A monitoring device 204 for monitoring the optical active device 230 may be further disposed between the stem 240 and the optical active device 230.

The optical filter 220 includes a micro lens 222 formed to have curvature on its one face and the transparent electrode 221 that electrically contacts the housing 210. The transparent electrode 221 is made of a conductive transparent material in order to ground the unnecessary electromagnetic wave components through the housing 201 and to transmit light.

The ground lead 201 and the signal and power leads 202 and 203 penetrate the stem 240. The ground lead 201 is electrically connected with the housing 210 in order to maintain the electrically grounded state of the housing 210. The signal and power leads 202 and 203 provide signal input/output and power supply to the optical active device 230.

FIG. 3 illustrates an optical communication system 300 according to a second exemplary embodiment of the present invention, FIG. 4 illustrates an optical transmission module 310 illustrated in FIG. 3, and FIG. 5 illustrates an optical reception module 320 illustrated in FIG. 3. As shown, the optical communication system 300 according to the second embodiment includes the optical transmission module 310 for generating lights with different wavelengths and the optical reception module 320 for receiving light generated by the optical transmission module 310.

Referring to FIG. 4, the optical transmission module 310 includes light sources 311a and 311b, a first housing 314, and first filters 312 and 313. The first housing 314 is made of a metal material and has an opening along the traveling paths of lights generated from the light sources 311a and 311b.

The first filters 312 and 313 are positioned in the opening of the first housing 314 and may include the transparent electrode 312 formed in a face that contacts the first housing 314 and the micro lens 313 that faces the light sources 311a and 311b.

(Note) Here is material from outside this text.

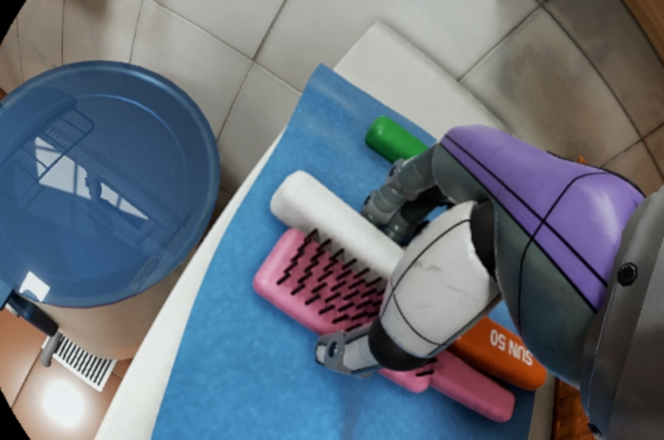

The transparent electrode 312 transmits light while being electrically grounded by the first housing 314 and grounds unnecessary electromagnetic waves through the first housing 314.

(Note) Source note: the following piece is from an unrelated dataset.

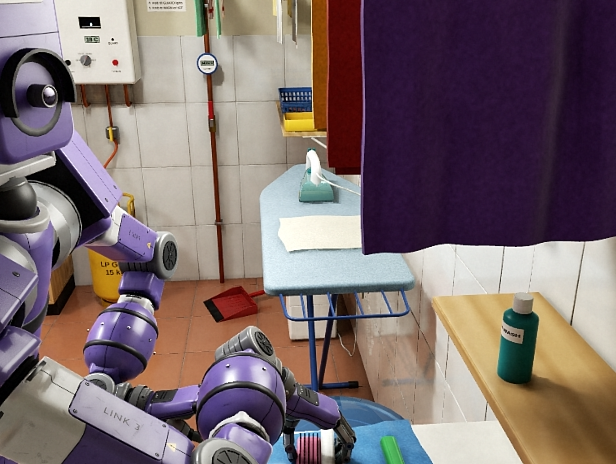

Referring to FIGS. 3 and 5, the optical reception module 320 is positioned at the other side of the optical transmission module 310 and includes optical detectors 321a and 321b corresponding to the light sources 311a and 311b, a second housing 324, and second filters 323, 323a, 322, and 322a.

Photo diodes may be used for the optical detectors 321a and 321b, and the optical detectors 321a and 321b can detect lights generated from the light sources 311a and 311b. The second housing 324 has the same shape as the first housing 314 and has an opening in a face disposed on the traveling paths of lights generated from the light sources 311a and 311b.

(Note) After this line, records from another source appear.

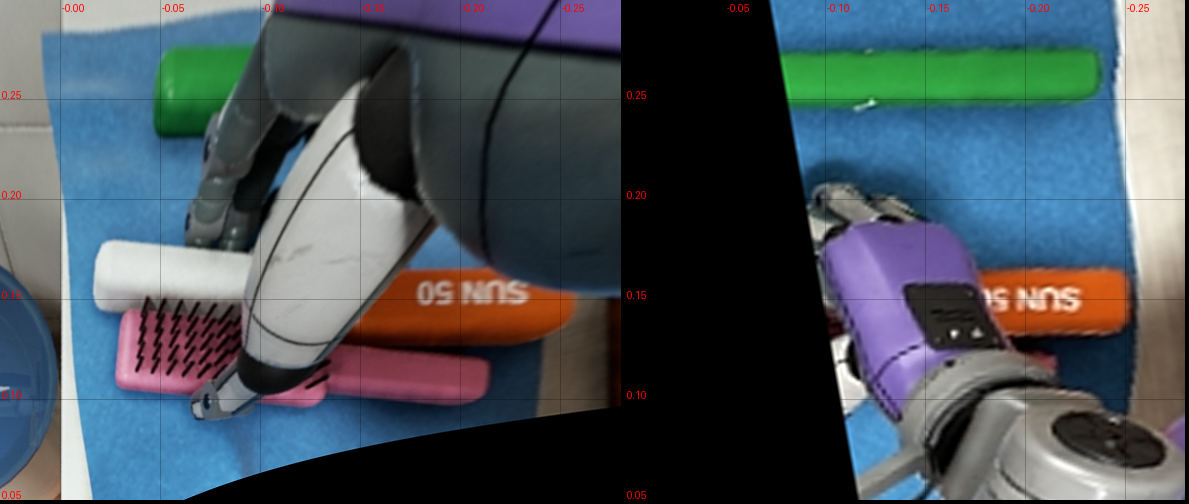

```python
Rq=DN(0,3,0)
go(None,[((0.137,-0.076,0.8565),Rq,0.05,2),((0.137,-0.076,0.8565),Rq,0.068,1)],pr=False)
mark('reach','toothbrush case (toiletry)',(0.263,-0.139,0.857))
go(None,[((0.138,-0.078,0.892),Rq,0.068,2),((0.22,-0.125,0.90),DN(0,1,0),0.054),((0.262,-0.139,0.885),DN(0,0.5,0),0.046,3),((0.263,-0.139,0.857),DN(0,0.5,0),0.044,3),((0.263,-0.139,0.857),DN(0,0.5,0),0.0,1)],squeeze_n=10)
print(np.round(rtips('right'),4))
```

The second filters 323, 323a, 322, and 322a are positioned between the light sources 311a and 311b and the optical detectors 321a and 321b, and may include the transparent electrodes 322a and 323a formed in a face that faces the optical detectors 321a and 321b and the micro lens 322 and 323 that face the optical detectors 321a and 321b.

The transparent electrodes 312, 322a, and 323a may be formed by performing vacuum deposition on a dielectric material having conductivity, such as ITO or ZnO, or alternatively depositing dielectric materials to form the multiple layers. The transparent electrodes 312, 322a, and 323a are electrically grounded by the first housing 314 and the second housing 324, thereby preventing unnecessary electromagnetic waves included in input or output lights from causing malfunction and/or noise of the light sources 311a and 311b and the optical detectors 321a and 321b.

As described above, according to the present invention, by blocking noise such as electromagnetic waves from light that is incident to an optical active device using a conductive transparent electrode, malfunction and/or noise generation at the optical active device can be minimized.

While the invention has been shown and described with reference to exemplary embodiments thereof, it will be understood by those skilled in the art that various changes in form and details may be made therein without departing from the spirit and scope of the invention.